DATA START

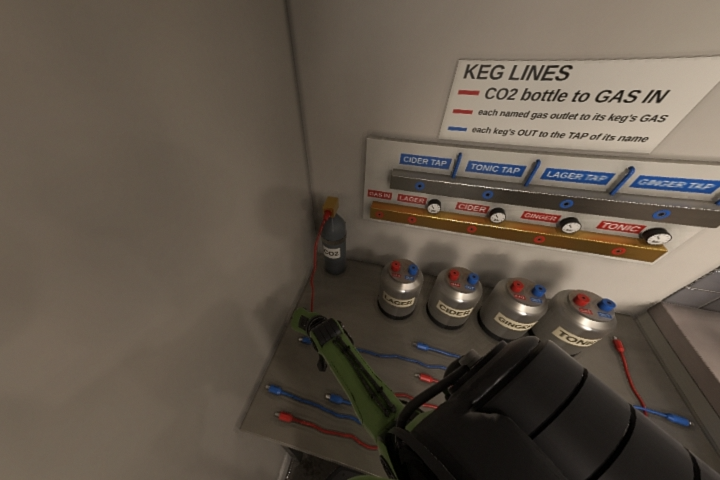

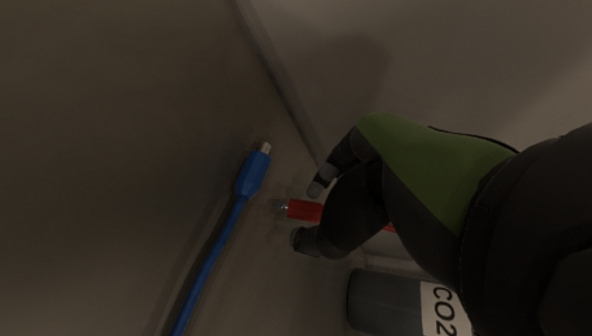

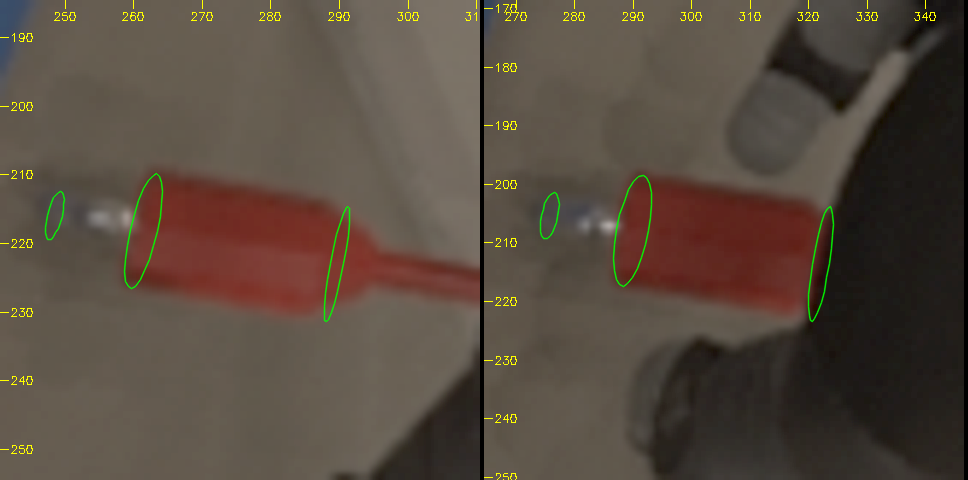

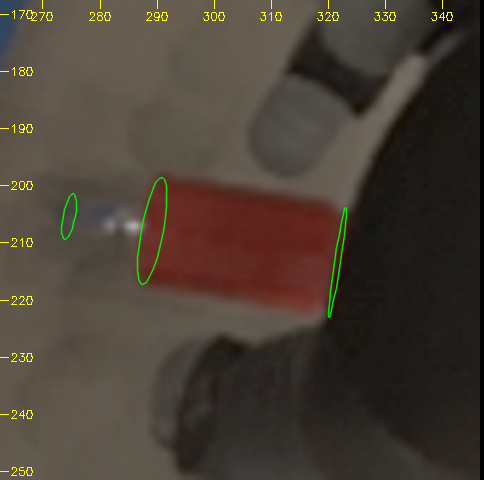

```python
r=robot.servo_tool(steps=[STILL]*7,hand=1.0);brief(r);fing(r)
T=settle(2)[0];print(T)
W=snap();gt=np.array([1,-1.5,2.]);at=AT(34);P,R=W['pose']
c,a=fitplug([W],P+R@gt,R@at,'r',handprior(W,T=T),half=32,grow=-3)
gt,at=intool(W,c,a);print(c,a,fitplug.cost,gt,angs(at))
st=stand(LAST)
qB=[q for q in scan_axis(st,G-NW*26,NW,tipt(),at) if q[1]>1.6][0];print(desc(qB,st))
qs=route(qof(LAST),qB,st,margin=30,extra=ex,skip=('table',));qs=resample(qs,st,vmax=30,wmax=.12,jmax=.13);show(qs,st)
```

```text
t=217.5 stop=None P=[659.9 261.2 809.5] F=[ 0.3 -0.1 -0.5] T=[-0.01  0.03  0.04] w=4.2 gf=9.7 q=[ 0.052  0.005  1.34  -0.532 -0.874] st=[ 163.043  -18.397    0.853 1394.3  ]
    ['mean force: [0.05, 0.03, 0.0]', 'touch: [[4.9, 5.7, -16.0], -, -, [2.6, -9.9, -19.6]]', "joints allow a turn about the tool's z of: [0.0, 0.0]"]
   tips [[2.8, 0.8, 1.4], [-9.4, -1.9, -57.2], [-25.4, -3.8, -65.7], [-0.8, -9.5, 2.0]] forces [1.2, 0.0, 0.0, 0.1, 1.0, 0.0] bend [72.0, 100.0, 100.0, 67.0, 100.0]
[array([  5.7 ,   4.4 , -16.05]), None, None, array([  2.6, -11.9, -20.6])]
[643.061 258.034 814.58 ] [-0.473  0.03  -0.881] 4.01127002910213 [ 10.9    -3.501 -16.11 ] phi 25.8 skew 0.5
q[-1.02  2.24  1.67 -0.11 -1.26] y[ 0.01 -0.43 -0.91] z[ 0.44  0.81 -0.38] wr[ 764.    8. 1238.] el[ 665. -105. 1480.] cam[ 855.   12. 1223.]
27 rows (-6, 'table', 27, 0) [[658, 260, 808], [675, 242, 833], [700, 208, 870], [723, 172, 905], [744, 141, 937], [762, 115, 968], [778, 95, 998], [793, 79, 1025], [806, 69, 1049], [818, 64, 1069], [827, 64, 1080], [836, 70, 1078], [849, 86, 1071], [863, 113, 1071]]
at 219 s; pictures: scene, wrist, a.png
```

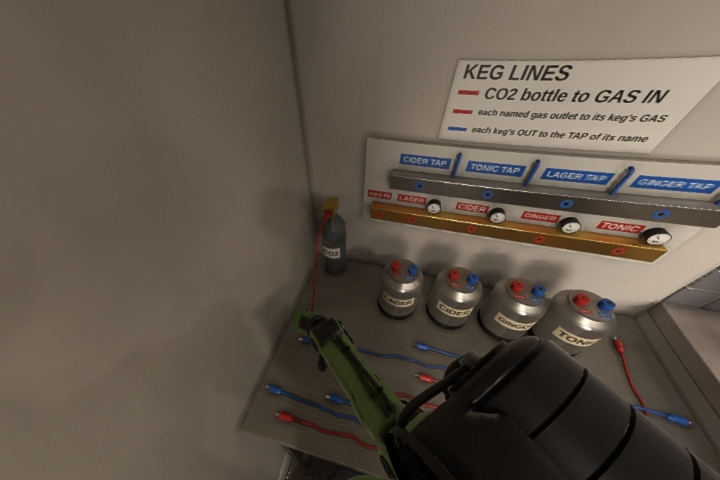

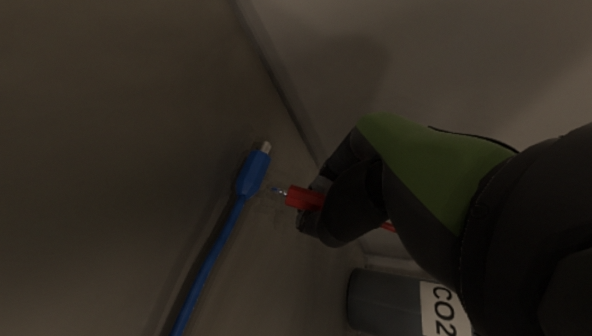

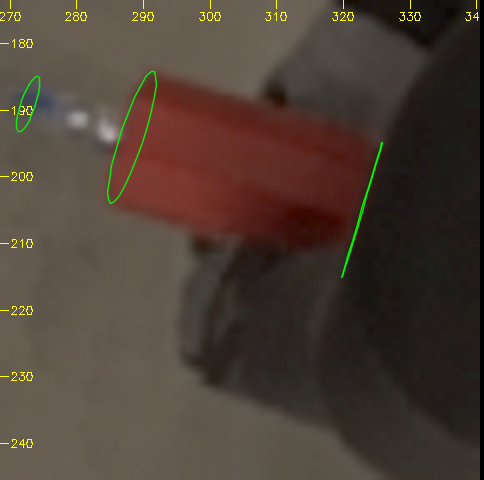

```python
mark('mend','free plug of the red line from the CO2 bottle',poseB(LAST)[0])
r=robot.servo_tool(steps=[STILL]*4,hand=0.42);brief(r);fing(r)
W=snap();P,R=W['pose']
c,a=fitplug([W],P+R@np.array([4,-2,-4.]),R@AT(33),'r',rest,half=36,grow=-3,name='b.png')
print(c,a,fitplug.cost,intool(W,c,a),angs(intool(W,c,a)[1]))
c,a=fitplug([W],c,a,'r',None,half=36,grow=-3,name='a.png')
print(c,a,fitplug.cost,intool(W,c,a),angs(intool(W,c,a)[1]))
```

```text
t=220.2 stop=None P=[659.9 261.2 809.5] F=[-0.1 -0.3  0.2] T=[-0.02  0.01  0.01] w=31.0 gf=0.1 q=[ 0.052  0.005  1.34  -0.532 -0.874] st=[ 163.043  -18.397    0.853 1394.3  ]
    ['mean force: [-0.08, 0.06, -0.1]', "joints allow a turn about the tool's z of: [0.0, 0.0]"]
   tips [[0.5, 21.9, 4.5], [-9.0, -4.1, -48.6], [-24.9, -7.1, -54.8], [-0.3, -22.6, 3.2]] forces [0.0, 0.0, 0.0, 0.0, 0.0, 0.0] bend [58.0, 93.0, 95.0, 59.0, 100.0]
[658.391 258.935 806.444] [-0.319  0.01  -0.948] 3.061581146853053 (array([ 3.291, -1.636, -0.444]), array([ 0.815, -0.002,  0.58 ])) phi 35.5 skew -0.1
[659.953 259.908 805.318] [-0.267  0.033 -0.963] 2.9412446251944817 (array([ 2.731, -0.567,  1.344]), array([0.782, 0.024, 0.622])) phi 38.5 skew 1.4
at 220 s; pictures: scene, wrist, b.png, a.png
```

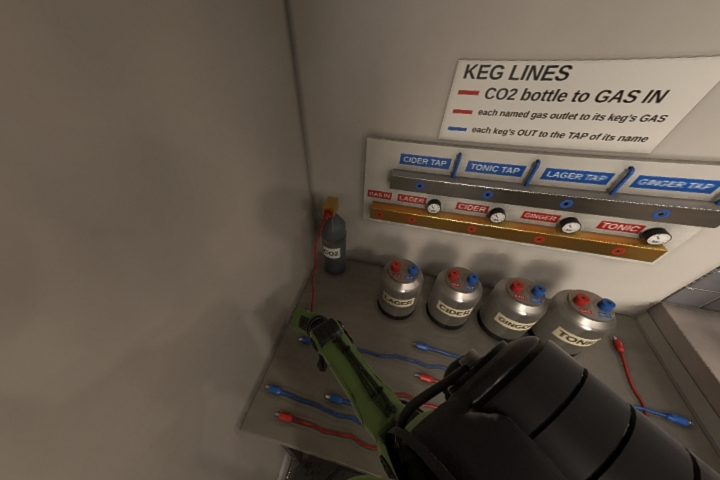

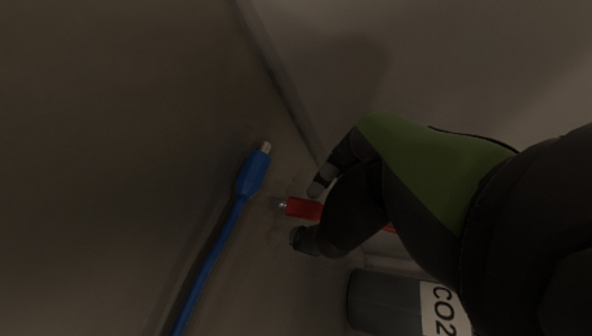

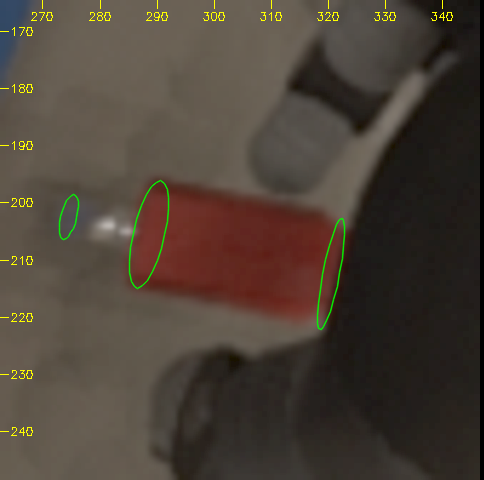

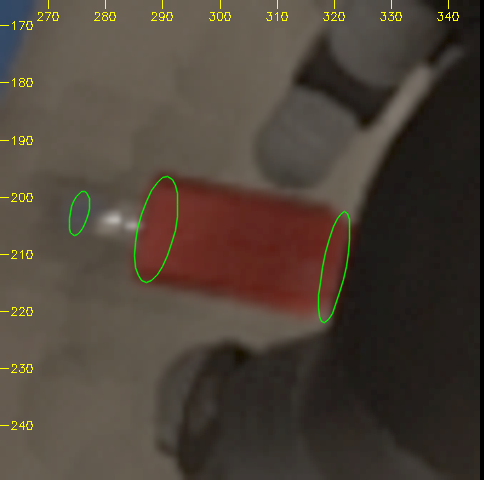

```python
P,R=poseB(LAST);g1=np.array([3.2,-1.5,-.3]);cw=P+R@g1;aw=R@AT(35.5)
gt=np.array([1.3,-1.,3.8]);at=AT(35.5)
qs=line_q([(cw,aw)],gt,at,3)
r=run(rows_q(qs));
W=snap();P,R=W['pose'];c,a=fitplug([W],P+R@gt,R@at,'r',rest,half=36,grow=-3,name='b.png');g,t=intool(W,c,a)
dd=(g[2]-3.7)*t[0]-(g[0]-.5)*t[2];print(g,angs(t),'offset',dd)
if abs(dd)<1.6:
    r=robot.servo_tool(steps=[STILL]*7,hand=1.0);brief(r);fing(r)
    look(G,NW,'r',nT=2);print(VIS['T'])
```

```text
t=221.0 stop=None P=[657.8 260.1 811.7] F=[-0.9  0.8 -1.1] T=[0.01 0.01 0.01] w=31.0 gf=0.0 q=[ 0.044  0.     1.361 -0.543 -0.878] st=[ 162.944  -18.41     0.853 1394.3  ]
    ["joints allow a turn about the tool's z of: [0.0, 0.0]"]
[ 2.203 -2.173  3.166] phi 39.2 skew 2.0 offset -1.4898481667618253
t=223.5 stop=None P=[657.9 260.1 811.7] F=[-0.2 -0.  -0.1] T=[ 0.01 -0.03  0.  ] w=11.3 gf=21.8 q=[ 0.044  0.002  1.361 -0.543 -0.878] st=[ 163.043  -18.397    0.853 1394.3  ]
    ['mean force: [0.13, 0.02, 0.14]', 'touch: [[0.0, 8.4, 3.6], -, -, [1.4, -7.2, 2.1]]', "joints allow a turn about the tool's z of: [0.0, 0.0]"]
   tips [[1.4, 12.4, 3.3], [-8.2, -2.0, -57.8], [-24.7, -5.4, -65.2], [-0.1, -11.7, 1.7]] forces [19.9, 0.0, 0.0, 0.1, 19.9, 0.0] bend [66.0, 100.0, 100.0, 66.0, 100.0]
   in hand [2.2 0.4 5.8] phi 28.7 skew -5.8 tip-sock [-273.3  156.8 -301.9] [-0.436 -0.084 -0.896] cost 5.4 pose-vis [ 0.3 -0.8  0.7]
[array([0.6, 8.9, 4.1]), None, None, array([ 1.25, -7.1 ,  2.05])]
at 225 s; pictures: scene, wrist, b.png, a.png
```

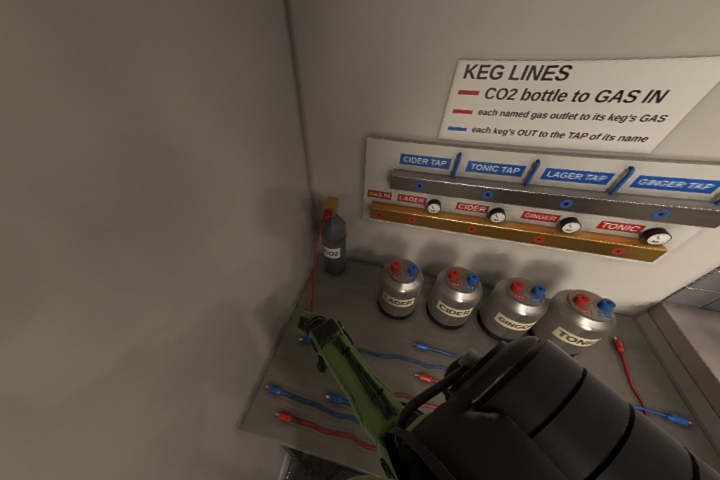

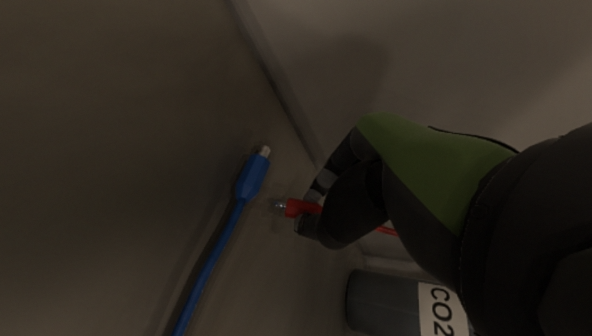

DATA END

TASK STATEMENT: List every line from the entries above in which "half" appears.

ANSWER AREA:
c,a=fitplug([W],P+R@gt,R@at,'r',handprior(W,T=T),half=32,grow=-3)
c,a=fitplug([W],P+R@np.array([4,-2,-4.]),R@AT(33),'r',rest,half=36,grow=-3,name='b.png')
c,a=fitplug([W],c,a,'r',None,half=36,grow=-3,name='a.png')
W=snap();P,R=W['pose'];c,a=fitplug([W],P+R@gt,R@at,'r',rest,half=36,grow=-3,name='b.png');g,t=intool(W,c,a)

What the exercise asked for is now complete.